‘He was a middle-sized man, monsieur, with a black pointed beard, and very well dressed.’

‘And what did he want you to do?’

‘On the next Thursday afternoon at half-past four I was to go to an address he gave me and load up a cask, and bring it to the corner of the rue de la Fayette, close to the Gare du Nord. He said he would meet me there and tell me where to take it.’

‘And did he?’

‘Yes. I got there first and waited about ten minutes, and then he came up. He took the old label off the cask and nailed on another he had with him. Then he told me to take the cask to the State Railway Goods Station in the rue Cardinet and book it to London. He gave me the freight as well as the ten francs for myself. He said he should know if the cask did not get to London, and threatened that if I played any tricks he would inform Messrs. Corot what I had done.’

This statement was not at all what La Touche had expected, and he was considerably puzzled.

‘What was the address he gave you at which you were to get the cask?’

‘I forget the exact address. It was from a large corner house in the Avenue de l’Alma.’

‘What?’ roared La Touche, springing excitedly to his feet. ‘The Avenue de l’Alma, do you say?’ He laughed aloud.

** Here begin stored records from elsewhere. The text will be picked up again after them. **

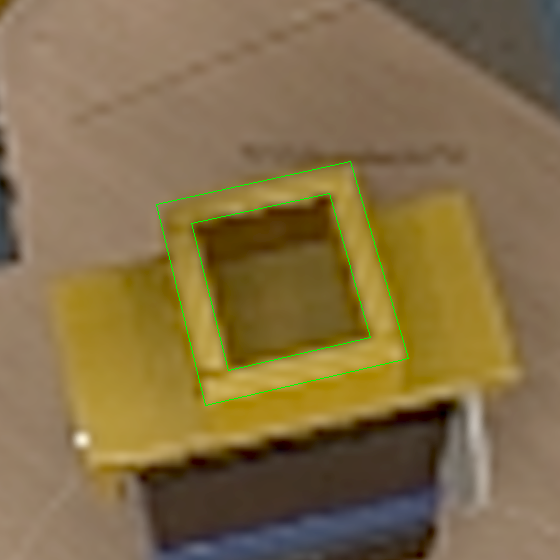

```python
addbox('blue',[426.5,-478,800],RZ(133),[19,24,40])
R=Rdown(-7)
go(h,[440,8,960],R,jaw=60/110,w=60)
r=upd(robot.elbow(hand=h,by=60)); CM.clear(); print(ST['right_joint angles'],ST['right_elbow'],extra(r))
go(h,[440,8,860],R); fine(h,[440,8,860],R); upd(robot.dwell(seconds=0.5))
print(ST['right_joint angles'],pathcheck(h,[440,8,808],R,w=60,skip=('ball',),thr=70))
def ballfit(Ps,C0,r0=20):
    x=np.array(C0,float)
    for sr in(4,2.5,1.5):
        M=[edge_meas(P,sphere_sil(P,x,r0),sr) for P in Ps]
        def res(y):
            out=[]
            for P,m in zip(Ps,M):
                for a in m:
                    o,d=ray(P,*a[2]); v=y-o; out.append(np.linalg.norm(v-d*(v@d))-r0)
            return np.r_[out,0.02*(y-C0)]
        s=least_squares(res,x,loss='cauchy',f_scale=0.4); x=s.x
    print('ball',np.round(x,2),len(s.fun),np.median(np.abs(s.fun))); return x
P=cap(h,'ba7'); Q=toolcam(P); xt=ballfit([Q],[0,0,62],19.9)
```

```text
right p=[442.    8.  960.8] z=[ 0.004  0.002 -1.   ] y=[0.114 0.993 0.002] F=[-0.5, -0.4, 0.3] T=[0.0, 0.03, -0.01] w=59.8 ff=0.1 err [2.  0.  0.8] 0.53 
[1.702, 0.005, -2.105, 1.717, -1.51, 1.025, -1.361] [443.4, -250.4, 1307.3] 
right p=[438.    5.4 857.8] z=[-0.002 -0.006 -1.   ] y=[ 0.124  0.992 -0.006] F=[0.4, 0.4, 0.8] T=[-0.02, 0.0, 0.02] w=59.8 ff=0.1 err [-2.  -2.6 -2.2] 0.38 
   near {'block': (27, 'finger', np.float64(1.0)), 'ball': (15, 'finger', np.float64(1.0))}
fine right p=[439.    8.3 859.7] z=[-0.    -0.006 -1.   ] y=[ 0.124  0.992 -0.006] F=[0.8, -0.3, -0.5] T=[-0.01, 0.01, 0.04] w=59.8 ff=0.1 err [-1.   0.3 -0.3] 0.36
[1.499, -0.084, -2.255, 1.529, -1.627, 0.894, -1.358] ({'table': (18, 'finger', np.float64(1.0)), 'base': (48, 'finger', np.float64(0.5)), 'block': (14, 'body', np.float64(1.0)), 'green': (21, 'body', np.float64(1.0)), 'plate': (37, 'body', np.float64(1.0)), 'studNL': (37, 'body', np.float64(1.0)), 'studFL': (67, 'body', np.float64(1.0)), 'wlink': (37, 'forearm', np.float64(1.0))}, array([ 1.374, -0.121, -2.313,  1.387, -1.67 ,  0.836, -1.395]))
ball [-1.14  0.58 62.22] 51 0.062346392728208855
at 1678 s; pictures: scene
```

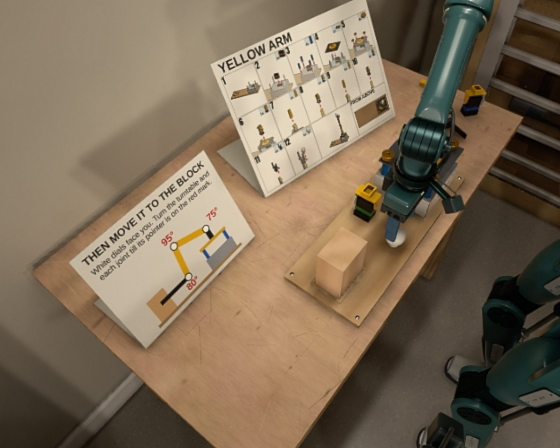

So this was it! The cask that went to St. Katherine’s Docks—the cask containing the body—had gone, not from the Gare du Nord, but direct from Boirac’s house! Fool that he was not to have thought of this! Light was at last dawning. Boirac had killed his wife—killed her in her own house—and had there packed her body in the cask, sending it direct to Felix. At long last La Touche had got the evidence he wanted, evidence that would clear Felix—evidence that would bring Boirac to the scaffold!